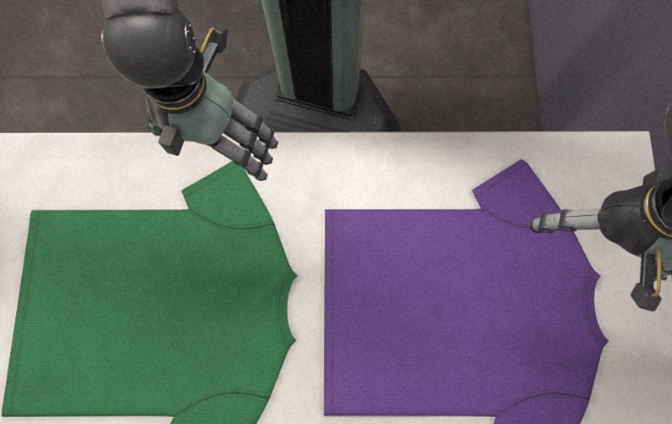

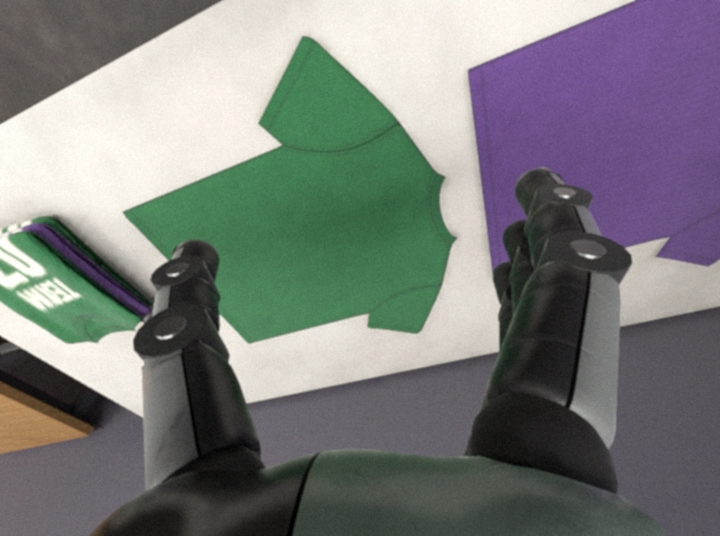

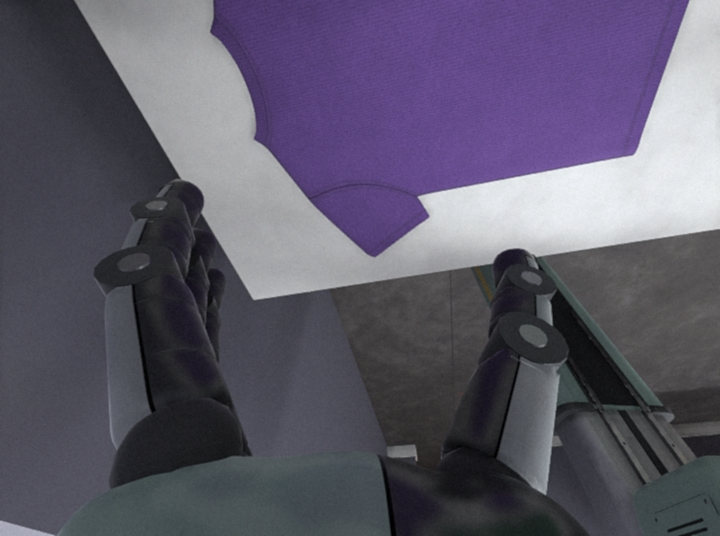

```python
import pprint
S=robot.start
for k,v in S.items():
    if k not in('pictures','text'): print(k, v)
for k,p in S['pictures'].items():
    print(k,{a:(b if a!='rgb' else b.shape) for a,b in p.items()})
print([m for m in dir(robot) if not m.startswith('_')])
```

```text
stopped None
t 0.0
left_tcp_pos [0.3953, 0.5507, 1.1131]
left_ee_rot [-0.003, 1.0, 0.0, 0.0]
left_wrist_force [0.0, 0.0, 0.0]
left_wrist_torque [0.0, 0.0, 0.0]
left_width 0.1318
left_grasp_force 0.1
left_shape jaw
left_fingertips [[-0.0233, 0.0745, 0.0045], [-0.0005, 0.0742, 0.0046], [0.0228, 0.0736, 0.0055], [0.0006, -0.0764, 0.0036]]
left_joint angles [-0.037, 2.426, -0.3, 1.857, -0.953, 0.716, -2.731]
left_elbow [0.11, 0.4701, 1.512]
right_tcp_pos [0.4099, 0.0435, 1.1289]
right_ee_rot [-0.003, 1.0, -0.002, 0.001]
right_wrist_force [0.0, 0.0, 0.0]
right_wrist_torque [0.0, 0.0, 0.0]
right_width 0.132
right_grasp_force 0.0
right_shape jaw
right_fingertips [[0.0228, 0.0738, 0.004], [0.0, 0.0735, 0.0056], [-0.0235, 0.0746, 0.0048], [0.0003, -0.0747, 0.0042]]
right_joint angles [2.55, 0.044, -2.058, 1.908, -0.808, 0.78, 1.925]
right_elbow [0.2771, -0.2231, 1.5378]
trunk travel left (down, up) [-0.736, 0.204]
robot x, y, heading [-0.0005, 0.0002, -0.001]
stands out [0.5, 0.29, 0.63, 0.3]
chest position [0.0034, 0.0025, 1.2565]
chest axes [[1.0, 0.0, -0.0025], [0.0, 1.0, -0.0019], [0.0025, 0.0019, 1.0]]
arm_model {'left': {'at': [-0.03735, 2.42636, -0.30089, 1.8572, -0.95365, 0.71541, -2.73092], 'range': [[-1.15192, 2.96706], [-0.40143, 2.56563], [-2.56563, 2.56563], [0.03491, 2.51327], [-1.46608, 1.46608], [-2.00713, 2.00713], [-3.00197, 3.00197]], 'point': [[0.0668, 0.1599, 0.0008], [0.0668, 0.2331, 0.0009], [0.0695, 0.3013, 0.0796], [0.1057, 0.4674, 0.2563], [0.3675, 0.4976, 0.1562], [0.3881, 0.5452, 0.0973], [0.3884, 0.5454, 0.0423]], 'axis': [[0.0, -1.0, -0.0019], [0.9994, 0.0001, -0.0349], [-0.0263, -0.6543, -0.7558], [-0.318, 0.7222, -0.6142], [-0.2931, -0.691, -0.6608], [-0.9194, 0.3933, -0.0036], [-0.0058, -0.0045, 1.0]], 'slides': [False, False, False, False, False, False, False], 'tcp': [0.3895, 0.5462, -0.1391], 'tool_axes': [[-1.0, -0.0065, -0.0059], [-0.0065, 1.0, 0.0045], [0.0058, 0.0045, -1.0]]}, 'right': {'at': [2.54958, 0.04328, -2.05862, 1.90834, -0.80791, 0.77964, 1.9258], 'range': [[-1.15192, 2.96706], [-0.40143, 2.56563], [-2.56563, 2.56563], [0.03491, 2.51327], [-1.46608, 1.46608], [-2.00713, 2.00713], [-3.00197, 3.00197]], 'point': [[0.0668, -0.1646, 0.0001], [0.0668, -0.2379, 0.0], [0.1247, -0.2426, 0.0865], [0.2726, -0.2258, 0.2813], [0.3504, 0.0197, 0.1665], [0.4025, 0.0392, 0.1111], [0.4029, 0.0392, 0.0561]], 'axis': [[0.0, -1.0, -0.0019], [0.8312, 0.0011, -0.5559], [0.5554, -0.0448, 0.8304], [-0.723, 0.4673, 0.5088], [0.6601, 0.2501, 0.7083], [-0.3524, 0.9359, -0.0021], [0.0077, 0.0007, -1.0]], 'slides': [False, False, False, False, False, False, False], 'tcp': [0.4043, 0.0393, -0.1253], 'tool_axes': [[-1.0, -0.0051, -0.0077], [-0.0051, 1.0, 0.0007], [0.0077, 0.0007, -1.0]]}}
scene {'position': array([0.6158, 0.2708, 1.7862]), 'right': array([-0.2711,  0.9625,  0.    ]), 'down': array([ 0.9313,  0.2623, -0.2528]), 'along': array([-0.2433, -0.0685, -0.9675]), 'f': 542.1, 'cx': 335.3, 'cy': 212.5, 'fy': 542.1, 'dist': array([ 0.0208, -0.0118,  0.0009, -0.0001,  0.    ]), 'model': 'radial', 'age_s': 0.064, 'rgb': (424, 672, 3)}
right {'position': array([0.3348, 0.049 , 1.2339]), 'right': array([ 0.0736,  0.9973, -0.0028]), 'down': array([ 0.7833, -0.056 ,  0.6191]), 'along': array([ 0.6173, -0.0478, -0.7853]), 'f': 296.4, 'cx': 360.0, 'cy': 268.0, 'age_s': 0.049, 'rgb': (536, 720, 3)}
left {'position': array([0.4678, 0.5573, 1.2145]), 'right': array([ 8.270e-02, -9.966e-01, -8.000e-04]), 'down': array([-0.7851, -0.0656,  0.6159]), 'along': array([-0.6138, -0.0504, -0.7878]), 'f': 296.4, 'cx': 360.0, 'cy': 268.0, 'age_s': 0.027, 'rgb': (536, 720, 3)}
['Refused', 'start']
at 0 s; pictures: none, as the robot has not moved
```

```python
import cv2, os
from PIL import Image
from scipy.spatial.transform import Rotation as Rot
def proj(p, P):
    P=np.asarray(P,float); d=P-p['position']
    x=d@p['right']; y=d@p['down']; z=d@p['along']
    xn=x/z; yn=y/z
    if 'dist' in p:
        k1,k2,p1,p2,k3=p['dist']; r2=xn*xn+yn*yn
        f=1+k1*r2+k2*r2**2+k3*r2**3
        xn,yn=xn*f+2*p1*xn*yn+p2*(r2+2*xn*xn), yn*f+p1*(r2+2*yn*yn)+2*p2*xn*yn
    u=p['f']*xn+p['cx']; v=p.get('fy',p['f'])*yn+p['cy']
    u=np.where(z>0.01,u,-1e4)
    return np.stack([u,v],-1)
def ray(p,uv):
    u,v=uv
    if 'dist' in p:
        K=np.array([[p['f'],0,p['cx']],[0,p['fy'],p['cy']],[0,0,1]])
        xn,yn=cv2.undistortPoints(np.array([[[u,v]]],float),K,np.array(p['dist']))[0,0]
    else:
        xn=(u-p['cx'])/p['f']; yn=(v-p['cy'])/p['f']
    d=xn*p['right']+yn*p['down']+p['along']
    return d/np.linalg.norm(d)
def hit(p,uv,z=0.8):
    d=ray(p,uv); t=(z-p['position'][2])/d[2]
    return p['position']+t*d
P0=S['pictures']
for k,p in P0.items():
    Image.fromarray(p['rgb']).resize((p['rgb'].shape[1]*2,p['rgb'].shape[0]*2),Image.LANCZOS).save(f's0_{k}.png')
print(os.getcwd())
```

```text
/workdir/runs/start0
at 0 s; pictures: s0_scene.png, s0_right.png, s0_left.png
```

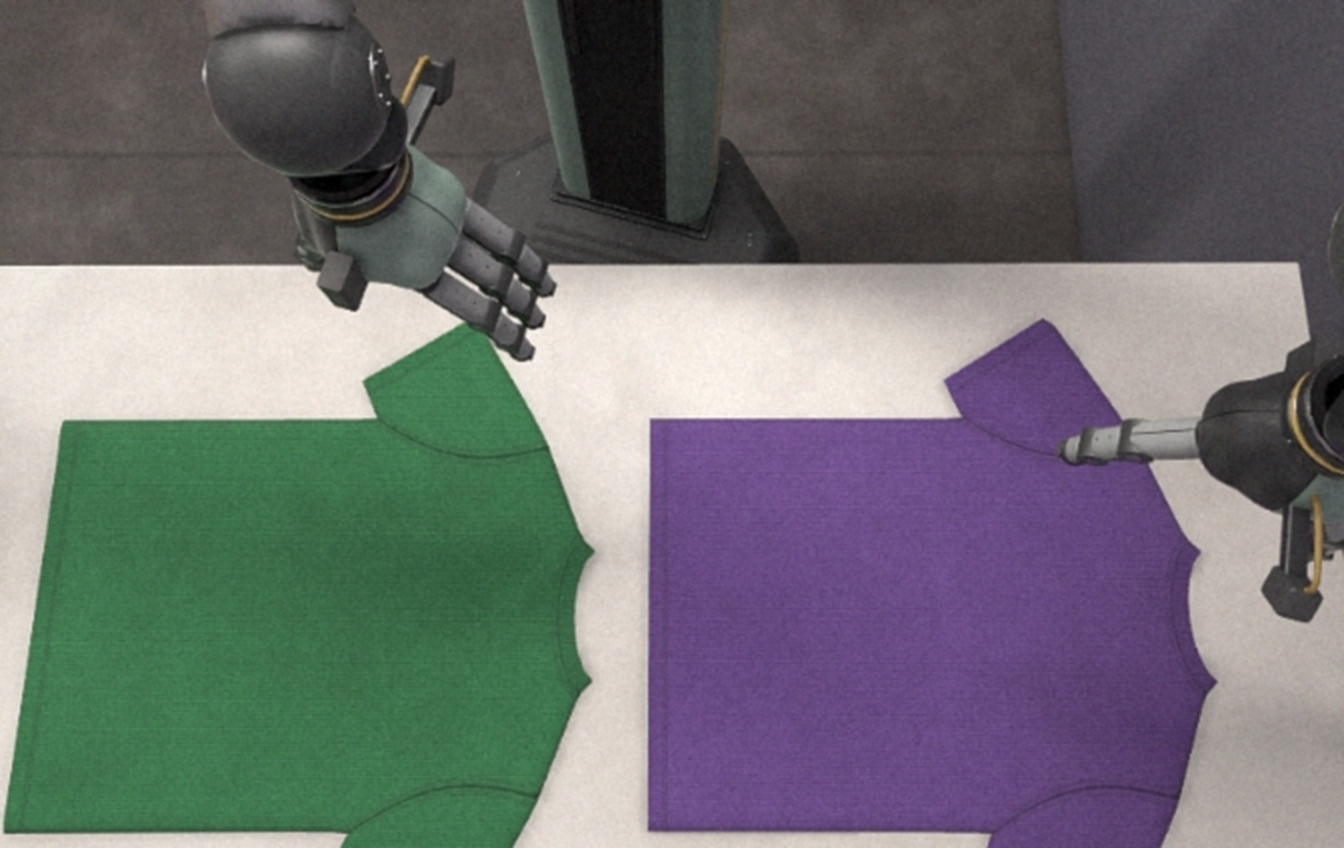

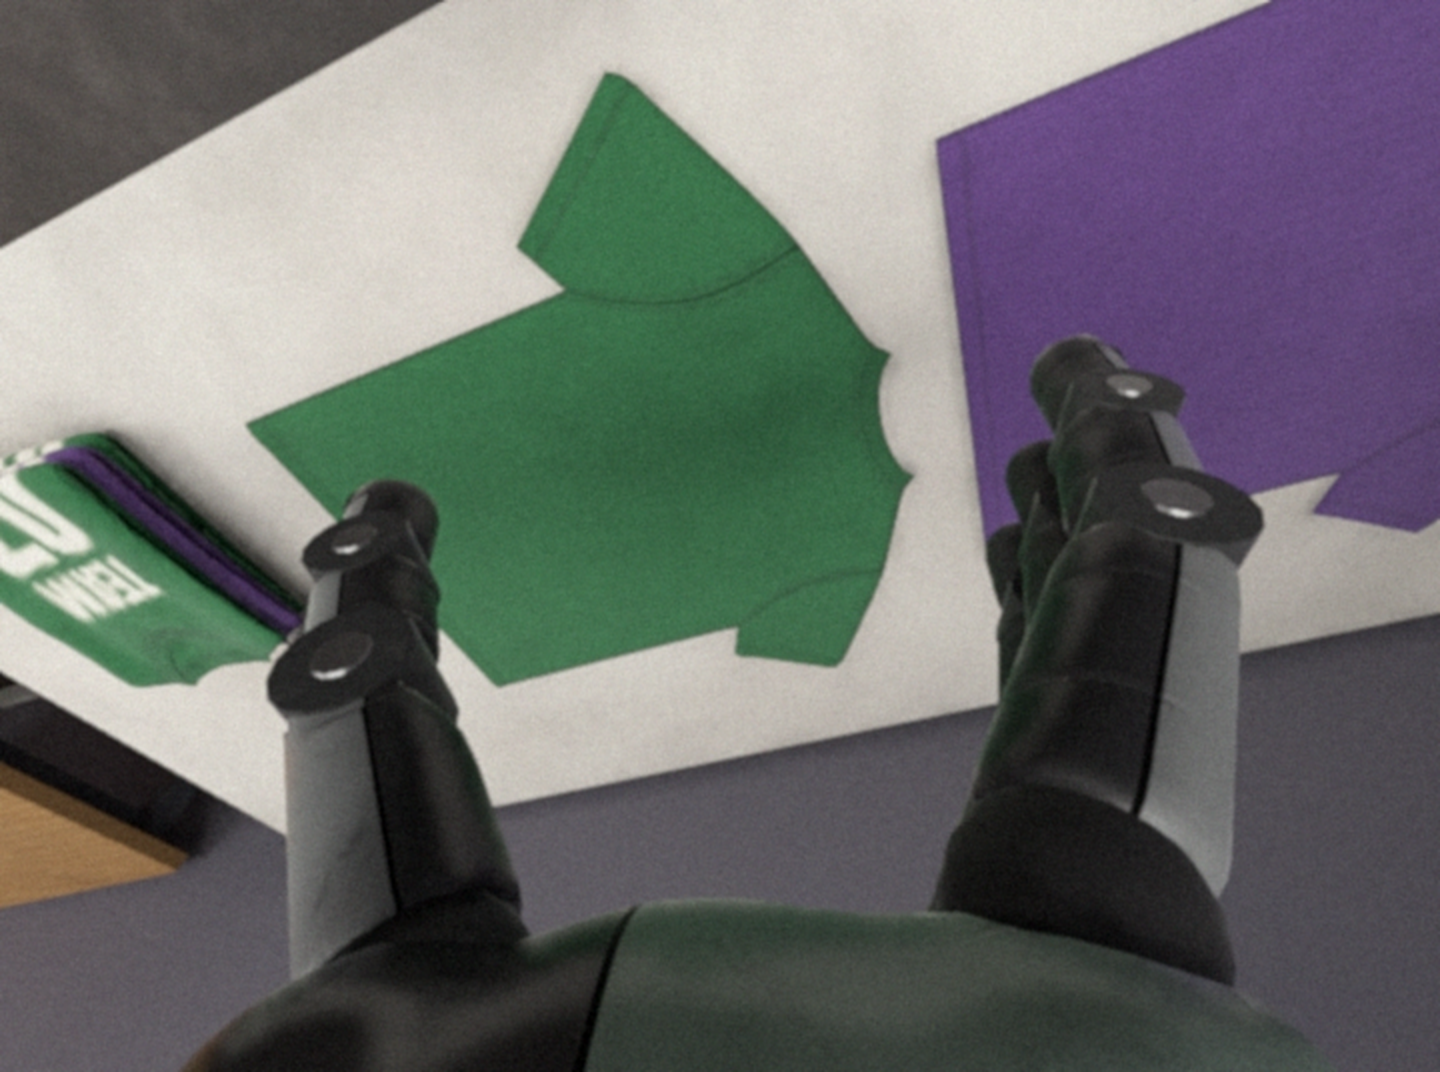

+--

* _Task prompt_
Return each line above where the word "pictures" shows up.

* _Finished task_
    if k not in('pictures','text'): print(k, v)
for k,p in S['pictures'].items():
at 0 s; pictures: none, as the robot has not moved
P0=S['pictures']
at 0 s; pictures: s0_scene.png, s0_right.png, s0_left.png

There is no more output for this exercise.